Having had these exchanges over the Dispatch Box for the past nine months, it strikes me that the reality of what people are experiencing in hospitals is sometimes missing from these debates, and that is why I thought it important to quote from those letters.

On workforce challenges, nothing sums up this Government’s failure on the NHS more than the way that they have treated NHS staff. We have had pay freezes, cuts to training places, and the first all-out doctors strike in 40 years—a strike that the Health Secretary did not even try to prevent; in fact he provoked it. He has spoken about seven-day services, but he said little about how he proposes to improve weekend care without the extra resources and staff that the NHS will need. We can assume only that his plan is to spread existing resources more thinly, asking staff to do even more and putting patients at risk during the week.

The Health Secretary also failed to say what experts think about his approach. For example, Professor Sir Bruce Keogh said that the NHS was making good progress towards improving weekend care, but that that became “derailed” when the Health Secretary started linking seven-day services to junior doctors. Fiona Godlee, editor of The British Medical Journal, said that, by picking a fight with doctors, the Health Secretary has set back NHS England’s established programme of work on improving services at weekends. Not only does he have no plan to deliver a seven-day NHS, but he has ripped up the plan that was already in place to improve weekend care. You could not make it up, Mr Speaker.

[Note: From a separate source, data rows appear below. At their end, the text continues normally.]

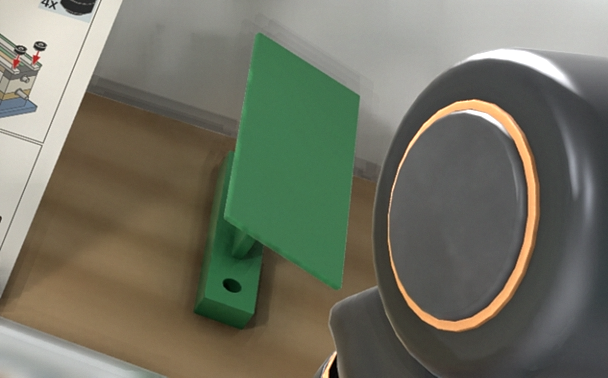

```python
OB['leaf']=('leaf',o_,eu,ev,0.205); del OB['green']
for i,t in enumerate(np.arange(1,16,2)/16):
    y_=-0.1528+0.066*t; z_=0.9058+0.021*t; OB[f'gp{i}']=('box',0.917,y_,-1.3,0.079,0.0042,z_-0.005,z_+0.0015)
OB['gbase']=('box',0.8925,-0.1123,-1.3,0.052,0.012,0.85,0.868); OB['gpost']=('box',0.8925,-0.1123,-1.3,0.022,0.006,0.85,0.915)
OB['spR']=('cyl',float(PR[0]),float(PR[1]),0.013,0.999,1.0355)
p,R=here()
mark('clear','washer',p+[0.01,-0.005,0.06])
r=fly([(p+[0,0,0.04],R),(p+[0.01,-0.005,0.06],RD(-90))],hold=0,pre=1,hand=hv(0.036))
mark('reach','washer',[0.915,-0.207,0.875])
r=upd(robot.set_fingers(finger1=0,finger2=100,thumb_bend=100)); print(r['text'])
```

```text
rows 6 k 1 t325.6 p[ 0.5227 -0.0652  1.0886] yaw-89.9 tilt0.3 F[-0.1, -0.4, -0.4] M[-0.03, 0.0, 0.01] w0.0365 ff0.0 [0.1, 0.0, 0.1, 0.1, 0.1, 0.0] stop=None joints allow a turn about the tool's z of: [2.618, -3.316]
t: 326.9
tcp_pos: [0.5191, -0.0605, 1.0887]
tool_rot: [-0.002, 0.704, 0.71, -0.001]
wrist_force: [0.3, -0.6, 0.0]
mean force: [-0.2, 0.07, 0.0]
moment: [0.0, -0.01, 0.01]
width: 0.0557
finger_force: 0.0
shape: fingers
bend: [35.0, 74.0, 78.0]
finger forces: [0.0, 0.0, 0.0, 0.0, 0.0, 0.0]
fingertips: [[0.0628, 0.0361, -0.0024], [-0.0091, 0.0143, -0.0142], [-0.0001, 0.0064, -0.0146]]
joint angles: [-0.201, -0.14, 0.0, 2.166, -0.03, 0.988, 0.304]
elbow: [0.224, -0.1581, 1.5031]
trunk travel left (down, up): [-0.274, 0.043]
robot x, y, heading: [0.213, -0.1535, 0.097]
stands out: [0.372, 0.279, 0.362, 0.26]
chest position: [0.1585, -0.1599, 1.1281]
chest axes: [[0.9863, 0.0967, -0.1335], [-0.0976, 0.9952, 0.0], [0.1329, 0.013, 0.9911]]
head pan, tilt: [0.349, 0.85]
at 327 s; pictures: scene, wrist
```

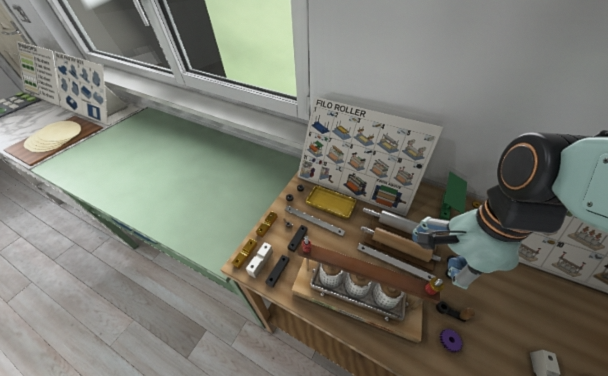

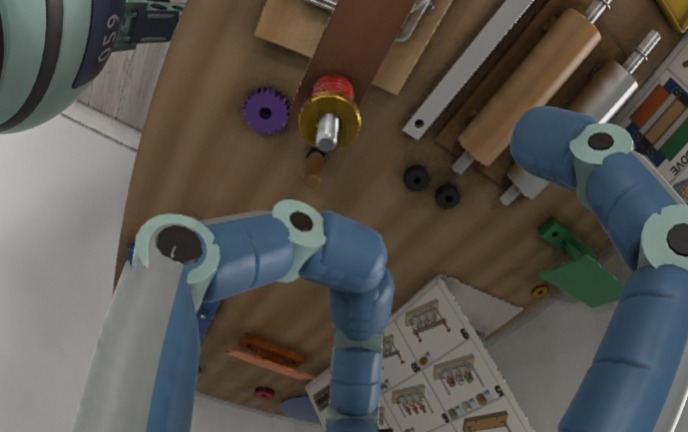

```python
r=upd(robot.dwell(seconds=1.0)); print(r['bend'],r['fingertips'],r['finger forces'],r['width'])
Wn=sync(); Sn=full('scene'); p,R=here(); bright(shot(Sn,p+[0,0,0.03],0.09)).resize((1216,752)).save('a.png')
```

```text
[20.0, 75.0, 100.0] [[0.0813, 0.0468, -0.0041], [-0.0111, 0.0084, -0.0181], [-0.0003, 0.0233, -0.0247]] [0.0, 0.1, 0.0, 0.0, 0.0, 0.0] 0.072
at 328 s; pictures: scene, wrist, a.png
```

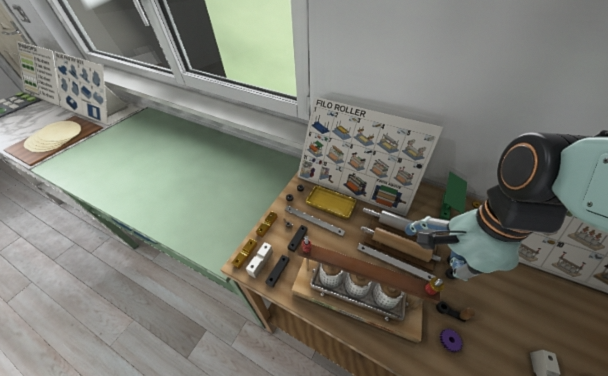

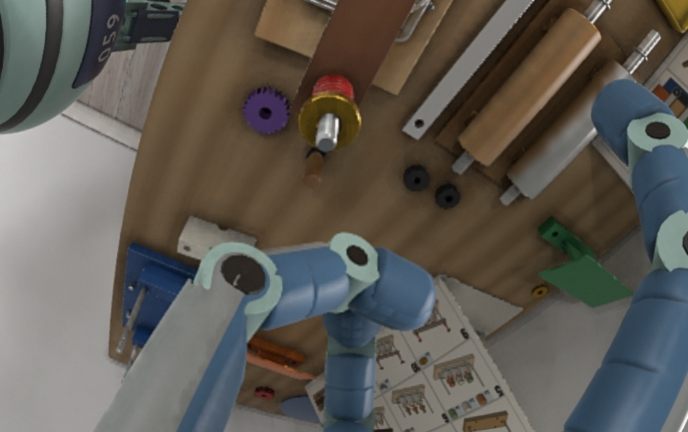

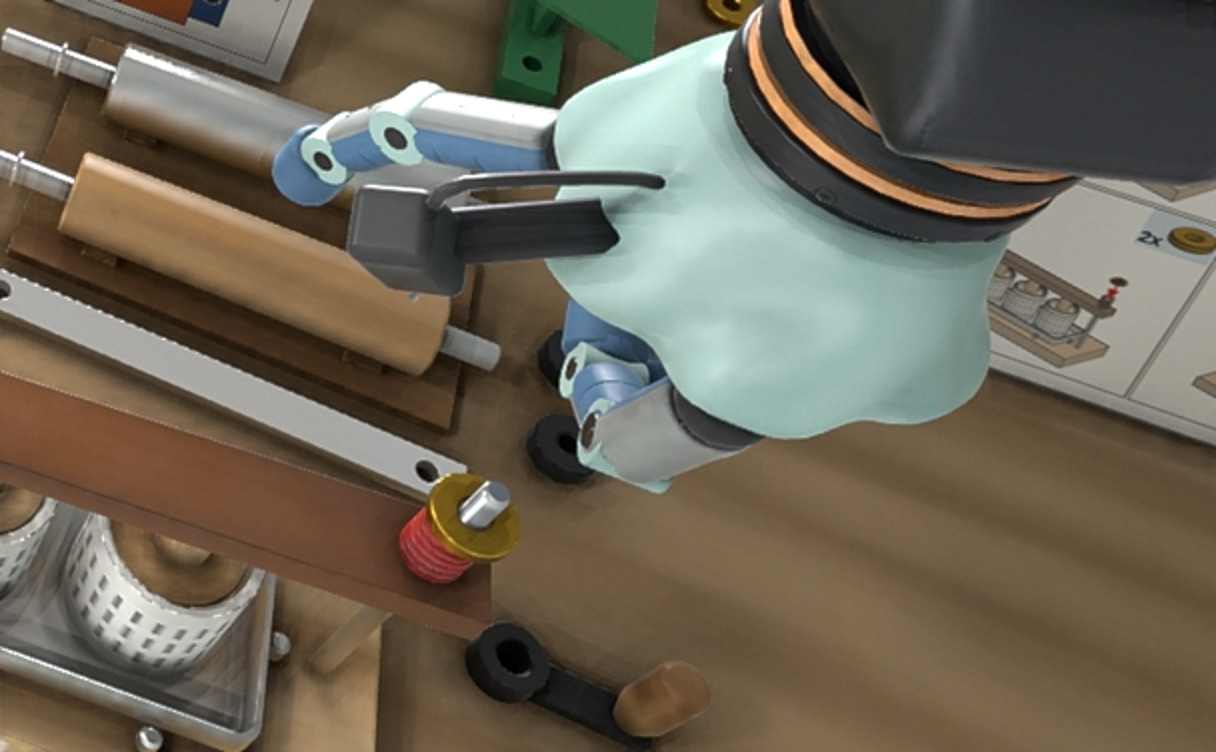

The Health Secretary often reads out his usual list of stats on staff numbers, but to know what is really happening we must look beyond the spin. A recent survey of nurses by Unison found that almost two-thirds believe that staffing levels have got worse in the past year, and 63% said that they felt there were inadequate numbers of staff on the wards to ensure safe and dignified care—that figure was up from 45% the year before. Whether GPs, nurses or midwives, numbers of staff have not kept pace with demand.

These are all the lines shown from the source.